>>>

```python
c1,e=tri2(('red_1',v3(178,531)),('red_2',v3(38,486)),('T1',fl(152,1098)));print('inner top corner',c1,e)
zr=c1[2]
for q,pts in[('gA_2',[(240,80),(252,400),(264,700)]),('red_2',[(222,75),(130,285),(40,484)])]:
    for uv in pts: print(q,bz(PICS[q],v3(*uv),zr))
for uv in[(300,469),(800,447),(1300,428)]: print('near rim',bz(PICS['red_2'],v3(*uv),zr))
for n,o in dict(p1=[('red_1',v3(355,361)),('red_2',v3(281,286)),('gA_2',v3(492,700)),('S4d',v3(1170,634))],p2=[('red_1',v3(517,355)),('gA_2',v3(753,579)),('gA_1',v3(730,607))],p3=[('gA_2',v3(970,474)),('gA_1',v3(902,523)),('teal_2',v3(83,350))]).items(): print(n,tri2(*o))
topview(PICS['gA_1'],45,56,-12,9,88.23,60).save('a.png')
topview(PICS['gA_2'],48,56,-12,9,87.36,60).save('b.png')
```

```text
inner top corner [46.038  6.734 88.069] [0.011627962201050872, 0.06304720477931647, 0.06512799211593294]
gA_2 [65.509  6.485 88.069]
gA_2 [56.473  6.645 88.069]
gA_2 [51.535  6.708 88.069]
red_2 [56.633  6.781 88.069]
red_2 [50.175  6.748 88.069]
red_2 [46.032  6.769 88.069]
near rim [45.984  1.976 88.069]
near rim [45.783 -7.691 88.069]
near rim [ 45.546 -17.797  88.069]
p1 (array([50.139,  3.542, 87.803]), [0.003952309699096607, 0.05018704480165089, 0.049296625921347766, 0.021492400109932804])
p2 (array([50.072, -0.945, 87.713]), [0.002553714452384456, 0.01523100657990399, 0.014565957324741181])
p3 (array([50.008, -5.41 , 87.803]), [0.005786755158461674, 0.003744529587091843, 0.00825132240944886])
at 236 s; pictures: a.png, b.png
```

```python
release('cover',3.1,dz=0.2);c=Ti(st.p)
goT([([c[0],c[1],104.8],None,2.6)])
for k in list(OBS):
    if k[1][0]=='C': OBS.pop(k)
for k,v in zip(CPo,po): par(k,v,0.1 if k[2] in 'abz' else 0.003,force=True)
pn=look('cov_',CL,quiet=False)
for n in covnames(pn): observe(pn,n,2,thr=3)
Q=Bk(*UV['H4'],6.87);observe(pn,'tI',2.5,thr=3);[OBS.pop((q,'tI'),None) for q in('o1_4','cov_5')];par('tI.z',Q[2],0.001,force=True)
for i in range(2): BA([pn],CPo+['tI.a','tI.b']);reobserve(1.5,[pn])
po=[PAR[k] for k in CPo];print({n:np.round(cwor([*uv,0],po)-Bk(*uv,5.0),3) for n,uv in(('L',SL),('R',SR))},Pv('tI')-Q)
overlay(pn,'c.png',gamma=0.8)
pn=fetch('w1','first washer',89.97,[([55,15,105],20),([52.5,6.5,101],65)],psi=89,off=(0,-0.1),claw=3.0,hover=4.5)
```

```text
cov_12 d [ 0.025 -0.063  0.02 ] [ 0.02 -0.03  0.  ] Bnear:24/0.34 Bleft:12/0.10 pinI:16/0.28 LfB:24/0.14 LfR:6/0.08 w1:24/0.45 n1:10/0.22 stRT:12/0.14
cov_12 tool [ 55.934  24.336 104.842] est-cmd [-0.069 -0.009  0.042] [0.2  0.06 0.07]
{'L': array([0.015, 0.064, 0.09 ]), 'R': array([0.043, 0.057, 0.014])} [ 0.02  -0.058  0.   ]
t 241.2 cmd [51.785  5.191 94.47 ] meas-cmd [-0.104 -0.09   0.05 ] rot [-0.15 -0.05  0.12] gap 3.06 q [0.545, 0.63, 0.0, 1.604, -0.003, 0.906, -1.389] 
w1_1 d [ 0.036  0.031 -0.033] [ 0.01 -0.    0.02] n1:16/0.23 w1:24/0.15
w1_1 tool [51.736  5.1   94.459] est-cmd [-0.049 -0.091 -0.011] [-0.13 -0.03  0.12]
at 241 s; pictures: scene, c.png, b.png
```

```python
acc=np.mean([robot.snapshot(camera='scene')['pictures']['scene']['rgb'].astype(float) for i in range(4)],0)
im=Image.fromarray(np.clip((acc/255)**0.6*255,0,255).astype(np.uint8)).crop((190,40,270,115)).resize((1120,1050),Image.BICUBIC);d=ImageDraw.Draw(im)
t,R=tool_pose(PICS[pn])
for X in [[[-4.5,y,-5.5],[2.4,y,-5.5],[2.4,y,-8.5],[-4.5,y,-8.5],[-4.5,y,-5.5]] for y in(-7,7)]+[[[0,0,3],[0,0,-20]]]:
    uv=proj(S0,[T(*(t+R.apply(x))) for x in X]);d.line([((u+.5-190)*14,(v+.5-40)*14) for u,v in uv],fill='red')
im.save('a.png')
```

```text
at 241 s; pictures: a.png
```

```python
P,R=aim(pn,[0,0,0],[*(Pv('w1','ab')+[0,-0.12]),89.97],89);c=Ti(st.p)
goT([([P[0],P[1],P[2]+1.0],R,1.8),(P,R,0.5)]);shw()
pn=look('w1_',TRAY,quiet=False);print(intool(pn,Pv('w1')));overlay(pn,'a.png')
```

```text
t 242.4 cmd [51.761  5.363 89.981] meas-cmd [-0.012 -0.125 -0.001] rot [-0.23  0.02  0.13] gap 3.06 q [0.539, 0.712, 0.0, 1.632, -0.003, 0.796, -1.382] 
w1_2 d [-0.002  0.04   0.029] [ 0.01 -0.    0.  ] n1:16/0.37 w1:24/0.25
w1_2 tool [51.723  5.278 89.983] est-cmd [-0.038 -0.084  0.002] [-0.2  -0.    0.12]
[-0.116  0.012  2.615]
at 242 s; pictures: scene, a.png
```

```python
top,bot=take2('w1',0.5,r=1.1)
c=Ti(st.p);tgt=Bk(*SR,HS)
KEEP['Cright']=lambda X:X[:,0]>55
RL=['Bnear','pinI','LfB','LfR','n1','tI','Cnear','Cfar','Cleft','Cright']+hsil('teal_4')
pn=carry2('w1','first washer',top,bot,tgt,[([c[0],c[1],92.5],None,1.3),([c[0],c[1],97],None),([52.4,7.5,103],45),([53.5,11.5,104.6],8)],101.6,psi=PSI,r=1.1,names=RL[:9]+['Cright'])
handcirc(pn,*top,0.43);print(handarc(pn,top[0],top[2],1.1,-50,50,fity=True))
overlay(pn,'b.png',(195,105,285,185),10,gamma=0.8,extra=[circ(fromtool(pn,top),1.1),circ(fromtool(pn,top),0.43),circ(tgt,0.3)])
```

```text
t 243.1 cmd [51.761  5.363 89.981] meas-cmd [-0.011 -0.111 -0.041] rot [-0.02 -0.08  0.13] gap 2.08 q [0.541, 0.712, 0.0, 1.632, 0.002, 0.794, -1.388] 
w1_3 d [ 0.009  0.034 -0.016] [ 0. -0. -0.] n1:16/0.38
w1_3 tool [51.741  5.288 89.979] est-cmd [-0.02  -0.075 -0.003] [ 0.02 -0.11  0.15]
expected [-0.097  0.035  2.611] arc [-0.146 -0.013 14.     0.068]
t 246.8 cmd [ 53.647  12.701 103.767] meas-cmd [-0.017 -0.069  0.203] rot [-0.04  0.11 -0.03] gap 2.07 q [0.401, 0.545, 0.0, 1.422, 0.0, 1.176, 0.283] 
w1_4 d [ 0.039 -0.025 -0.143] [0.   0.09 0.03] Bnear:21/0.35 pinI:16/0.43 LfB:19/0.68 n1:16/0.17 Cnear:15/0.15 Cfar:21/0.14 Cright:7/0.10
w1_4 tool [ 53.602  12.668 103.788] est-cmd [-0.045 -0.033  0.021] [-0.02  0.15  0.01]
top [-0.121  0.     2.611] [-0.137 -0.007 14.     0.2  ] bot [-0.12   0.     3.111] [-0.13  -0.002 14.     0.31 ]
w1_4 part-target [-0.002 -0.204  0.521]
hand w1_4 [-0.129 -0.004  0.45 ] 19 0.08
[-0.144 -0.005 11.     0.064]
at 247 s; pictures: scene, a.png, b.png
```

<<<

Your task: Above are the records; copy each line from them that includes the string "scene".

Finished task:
at 241 s; pictures: scene, c.png, b.png
acc=np.mean([robot.snapshot(camera='scene')['pictures']['scene']['rgb'].astype(float) for i in range(4)],0)
at 242 s; pictures: scene, a.png
at 247 s; pictures: scene, a.png, b.png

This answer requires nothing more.